Zur Person: Dr. Lutz Prieß
Der Historiker Lutz Prieß, Jahrgang 1951, war nach der Wende unter anderem im Zentrum für Zeithistorische Forschung Potsdam und in den Gedenkstätten Sachsenhausen und Ravensbrück tätig, zeitweise auch in der Historischen Kommission der LINKEN und mit der Neuerforschung der SED-Parteigeschichte befasst. Mit der Sowjetunion und deren Nachfolgestaaten ist Dr. Prieß bestens vertraut. In Leipzig studierte er Geschichte und in Moskau schrieb er seine Dissertation. Er war von 1981 - 1992 am Institut für Marxismus-Leninismus – ab 1989 Institut für Geschichte der Arbeiterbewegung – beschäftigt; seither freiberuflich.
Das Mitglied im Heimatverein war einer der Kuratoren der am
8. Mai wiedereröffneten Ausstellung des Bezirksmuseums „Marzahn-Hellersdorf 1933 bis 1945“. Allein hier gab es über 30 Zwangsarbeiterlager.

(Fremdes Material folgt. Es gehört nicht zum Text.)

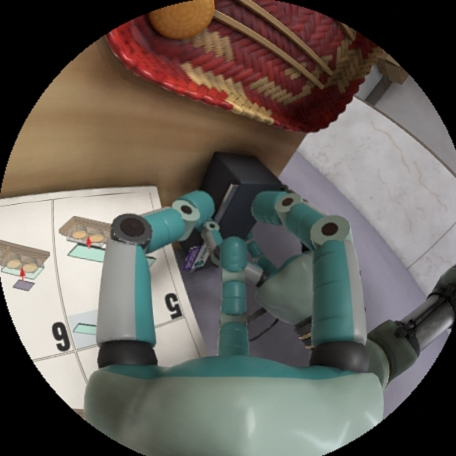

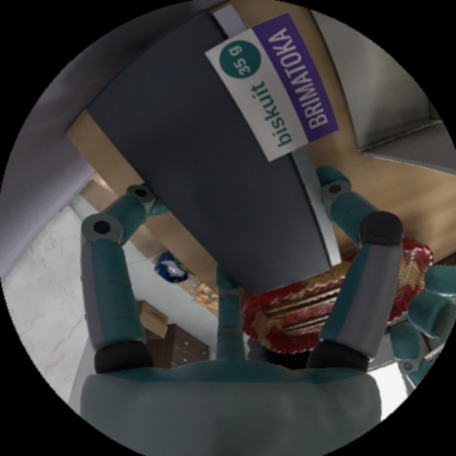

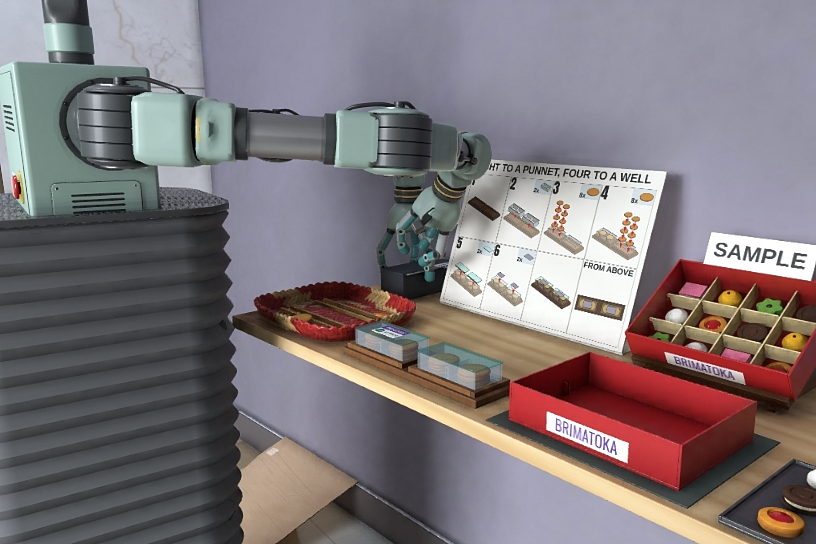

Wichtigstes Projekt derzeit ist für den freien Mitarbeiter des Deutsch-Russischen Museums in Karlshorst die Datenbank der Website www.sowjetische-memoriale.de zu den Grabstätten sowjetischer Zwangsarbeiter und Soldaten in Deutschland. Mit dieser existiert, wie Prieß hervorhebt, erstmals ein online verfügbares Ortsverzeichnis zu sowjetischen Kriegsgräberstätten einschließlich der russischen des Ersten Weltkrieges in Deutschland. Das durch die Stiftung Erinnerung Verantwortung Zukunft geförderte Projekt begann 2013. Nach und nach wird die (seit 24. April 2015 öffentliche) zweisprachige Datenbank ergänzt und soll in Zukunft mit Namen von Gefallenen und Ermordeten erweitert werden. Ein, wie Prieß zugibt, Mammutprogramm, dessen Finanzierung noch in den Sternen steht. Doch immer wieder stellen Kinder und Enkel der in Deutschland Begrabenen oder Verschollenen Anfragen, wo genau ihre Verwandten eine letzte Ruhestätte fanden.
Bemerkenswert ist, dass deutschlandweit viele Grabstätten erhalten blieben, die meisten in den Industriegebieten Nordrhein-Westfalens! Für Dr. Prieß ist es ein zutiefst humanistisches Anliegen, dass diese Toten nicht vergessen werden. Er sagt: „Jeder Tote sollte seinen Namen bekommen.“ - gerade deshalb, um die faschistische Praxis, den Toten ihre Identität zu entziehen, nicht noch im Nachhinein siegen zu lassen.
Unterstützung zur Pflege und zum Erhalt der Gräber kommt aus fast allen politischen Richtungen, den Kirchen und besonders vom Volksbund Deutsche Kriegsgräberfürsorge e.V.
Der Historiker Prieß fordert, den 8. Mai endlich zum gesetzlichen Gedenktag zu erheben.
Als Vorstandsmitglied der Berliner Freunde der Völker Russlands e.V. hat er eine diesbezügliche Petition beim Deutschen Bundestag eingereicht.
Während unseres Gesprächs erhält – als ob das Interesse an den Grabstätten demonstriert werden soll – Prieß den Anruf eines Bundeswehroffiziers a.D. aus Ingolstadt. Dieser informiert über neu entdeckte Grabanlagen, die so in der Datenbank noch nicht vermerkt sind. Das Einpflegen der neuen Daten durch die Redakteure kann mitunter länger dauern. Oft sei es schwierig, Friedhöfe und Gedenkstätten örtlich zuzuordnen, da sie zuweilen keine Straßennamen haben und sich infolge der Gebietsreformen damalige Ortsbezeichnungen nicht mehr wiederfinden.
Prieß freut es, dass sich viele Menschen von den aktuellen politischen Konflikten und der Medienberichterstattung nicht beirren lassen und sich im Kleinen um Verständigung und Aussöhnung kümmern. Russland bleibe, so betont Dr. Prieß, einer der wichtigsten Partner in Europa und eine erneute Annäherung sei das Gebot der Stunde.